Minority Report and the New Body Language

Once you get past the duck pond filled with floating psychics, Minority Report gets under your skin the way a good movie should. It’s set in the future during a time when Washington, D.C. has adopted an approach to law enforcement called “Precrime,” arresting people before they commit crimes that the floating psychics – called precogs - can see are about to happen. It’s Tom Cruise’s job as Police Captain John Anderton to capture the bad guys before they actually go bad. He does, but alas, in this world the thought is as bad as the deed. The wannabe-criminals are hauled off to spend their days of incarceration in suspended animation.

Like most movies that deal with seeing the future, Minority Report is ultimately about fate vs. free will, centralized control vs. civil rights, and, above all, really cool tech.

Like the ubiquitous eye scanning technology that recognizes people as they enter stores, subways, buildings – just about everywhere. It’s technology that touches our hopes of reaching individual students within their own constructivist domains, while pushing every Big Brother button we have. Honorable mention goes to the “sick stick” that makes people vomit on contact, which no doubt will become standard issue for bouncers some day.

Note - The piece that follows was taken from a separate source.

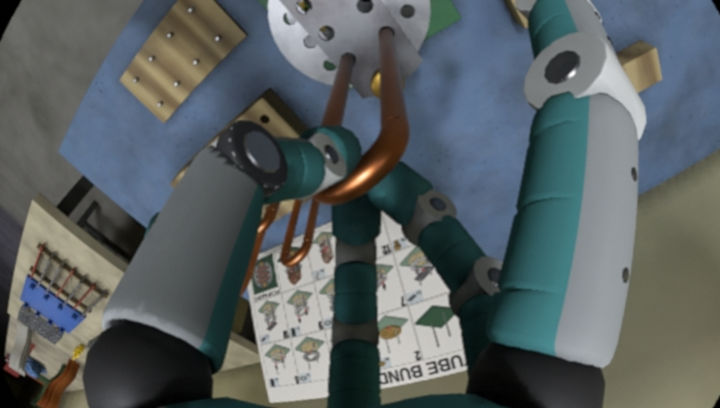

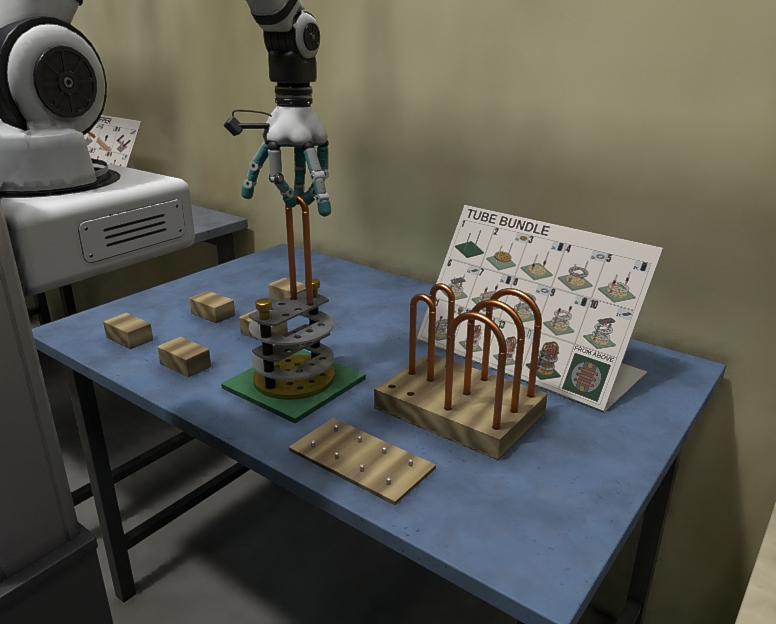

But the star of Minority Report is Tom Cruise’s computer, which uses hand and body motion as the primary ways of moving and controlling images on his screen. Imagine iMovie with a Tai Chi feature and you get the idea. As Cruise waves his arms around like an orchestra conductor, you realize the inevitability of new machines that use expressive kinesthetic interfaces, bringing one more multiple intelligence into play. One day sitting behind a computer could yield to dancing with your computer. And perhaps body language will become the second language of the majority.